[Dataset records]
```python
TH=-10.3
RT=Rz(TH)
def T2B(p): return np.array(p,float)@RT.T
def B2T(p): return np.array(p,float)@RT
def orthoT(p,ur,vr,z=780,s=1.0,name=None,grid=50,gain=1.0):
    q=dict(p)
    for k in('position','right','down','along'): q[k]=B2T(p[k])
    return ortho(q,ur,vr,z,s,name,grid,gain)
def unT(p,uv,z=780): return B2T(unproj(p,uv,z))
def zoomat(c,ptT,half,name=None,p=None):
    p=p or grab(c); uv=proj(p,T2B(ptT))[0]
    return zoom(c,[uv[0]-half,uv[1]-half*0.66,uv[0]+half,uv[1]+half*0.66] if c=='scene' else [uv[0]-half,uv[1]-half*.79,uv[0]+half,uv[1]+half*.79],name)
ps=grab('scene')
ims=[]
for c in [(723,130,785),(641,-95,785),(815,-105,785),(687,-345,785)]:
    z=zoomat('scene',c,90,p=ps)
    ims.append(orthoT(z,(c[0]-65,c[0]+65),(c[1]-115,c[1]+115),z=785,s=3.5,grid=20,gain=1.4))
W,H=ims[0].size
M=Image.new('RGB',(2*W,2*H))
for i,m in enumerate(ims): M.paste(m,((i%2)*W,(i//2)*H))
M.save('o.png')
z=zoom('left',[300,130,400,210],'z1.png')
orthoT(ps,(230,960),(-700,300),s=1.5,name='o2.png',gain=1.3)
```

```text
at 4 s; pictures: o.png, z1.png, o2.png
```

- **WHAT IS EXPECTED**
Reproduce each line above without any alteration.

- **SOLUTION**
```python
TH=-10.3
RT=Rz(TH)
def T2B(p): return np.array(p,float)@RT.T
def B2T(p): return np.array(p,float)@RT
def orthoT(p,ur,vr,z=780,s=1.0,name=None,grid=50,gain=1.0):
    q=dict(p)
    for k in('position','right','down','along'): q[k]=B2T(p[k])
    return ortho(q,ur,vr,z,s,name,grid,gain)
def unT(p,uv,z=780): return B2T(unproj(p,uv,z))
def zoomat(c,ptT,half,name=None,p=None):
    p=p or grab(c); uv=proj(p,T2B(ptT))[0]
    return zoom(c,[uv[0]-half,uv[1]-half*0.66,uv[0]+half,uv[1]+half*0.66] if c=='scene' else [uv[0]-half,uv[1]-half*.79,uv[0]+half,uv[1]+half*.79],name)
ps=grab('scene')
ims=[]
for c in [(723,130,785),(641,-95,785),(815,-105,785),(687,-345,785)]:
    z=zoomat('scene',c,90,p=ps)
    ims.append(orthoT(z,(c[0]-65,c[0]+65),(c[1]-115,c[1]+115),z=785,s=3.5,grid=20,gain=1.4))
W,H=ims[0].size
M=Image.new('RGB',(2*W,2*H))
for i,m in enumerate(ims): M.paste(m,((i%2)*W,(i//2)*H))
M.save('o.png')
z=zoom('left',[300,130,400,210],'z1.png')
orthoT(ps,(230,960),(-700,300),s=1.5,name='o2.png',gain=1.3)
```

```text
at 4 s; pictures: o.png, z1.png, o2.png
```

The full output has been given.